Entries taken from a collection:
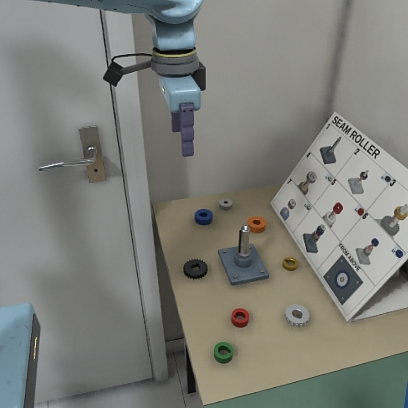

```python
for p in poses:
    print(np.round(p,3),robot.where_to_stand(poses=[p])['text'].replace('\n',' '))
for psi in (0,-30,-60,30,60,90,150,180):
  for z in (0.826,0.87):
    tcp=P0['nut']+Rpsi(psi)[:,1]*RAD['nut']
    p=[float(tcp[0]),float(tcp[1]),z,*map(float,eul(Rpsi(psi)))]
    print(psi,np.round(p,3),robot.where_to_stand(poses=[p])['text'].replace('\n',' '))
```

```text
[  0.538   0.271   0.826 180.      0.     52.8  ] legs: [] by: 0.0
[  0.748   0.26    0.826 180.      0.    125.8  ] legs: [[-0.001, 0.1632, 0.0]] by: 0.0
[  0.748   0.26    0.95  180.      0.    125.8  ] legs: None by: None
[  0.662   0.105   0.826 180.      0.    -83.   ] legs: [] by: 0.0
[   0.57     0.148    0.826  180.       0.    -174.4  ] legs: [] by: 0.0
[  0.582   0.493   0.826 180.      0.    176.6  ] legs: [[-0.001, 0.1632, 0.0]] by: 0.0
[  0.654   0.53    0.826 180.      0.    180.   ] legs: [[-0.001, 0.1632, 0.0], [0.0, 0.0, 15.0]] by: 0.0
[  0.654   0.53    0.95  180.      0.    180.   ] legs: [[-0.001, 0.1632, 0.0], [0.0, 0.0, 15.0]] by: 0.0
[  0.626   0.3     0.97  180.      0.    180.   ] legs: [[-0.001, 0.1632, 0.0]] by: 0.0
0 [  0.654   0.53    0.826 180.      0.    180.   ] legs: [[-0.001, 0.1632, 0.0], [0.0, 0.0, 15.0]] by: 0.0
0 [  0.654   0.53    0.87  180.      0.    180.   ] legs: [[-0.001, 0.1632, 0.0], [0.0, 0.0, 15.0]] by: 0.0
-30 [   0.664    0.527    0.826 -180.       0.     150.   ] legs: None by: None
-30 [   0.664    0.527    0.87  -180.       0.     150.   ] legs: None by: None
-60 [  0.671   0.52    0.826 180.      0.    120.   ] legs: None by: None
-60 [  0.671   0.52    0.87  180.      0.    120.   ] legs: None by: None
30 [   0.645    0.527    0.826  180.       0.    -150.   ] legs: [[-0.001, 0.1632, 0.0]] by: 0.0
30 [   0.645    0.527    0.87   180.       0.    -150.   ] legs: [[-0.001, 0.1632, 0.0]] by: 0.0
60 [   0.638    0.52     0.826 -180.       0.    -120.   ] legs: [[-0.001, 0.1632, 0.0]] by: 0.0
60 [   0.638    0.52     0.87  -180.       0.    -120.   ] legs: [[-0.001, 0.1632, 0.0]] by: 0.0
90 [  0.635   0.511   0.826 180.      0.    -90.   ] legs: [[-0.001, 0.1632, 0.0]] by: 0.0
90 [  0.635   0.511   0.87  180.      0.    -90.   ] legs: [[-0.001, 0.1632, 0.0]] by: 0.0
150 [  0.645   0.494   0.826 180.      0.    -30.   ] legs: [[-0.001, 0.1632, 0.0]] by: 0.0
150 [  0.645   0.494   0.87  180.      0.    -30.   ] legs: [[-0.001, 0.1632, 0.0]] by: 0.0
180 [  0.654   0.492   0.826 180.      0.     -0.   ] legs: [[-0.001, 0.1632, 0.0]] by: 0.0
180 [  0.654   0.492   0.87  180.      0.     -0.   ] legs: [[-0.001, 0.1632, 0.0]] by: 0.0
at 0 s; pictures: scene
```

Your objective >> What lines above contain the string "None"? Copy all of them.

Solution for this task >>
[  0.748   0.26    0.95  180.      0.    125.8  ] legs: None by: None
-30 [   0.664    0.527    0.826 -180.       0.     150.   ] legs: None by: None
-30 [   0.664    0.527    0.87  -180.       0.     150.   ] legs: None by: None
-60 [  0.671   0.52    0.826 180.      0.    120.   ] legs: None by: None
-60 [  0.671   0.52    0.87  180.      0.    120.   ] legs: None by: None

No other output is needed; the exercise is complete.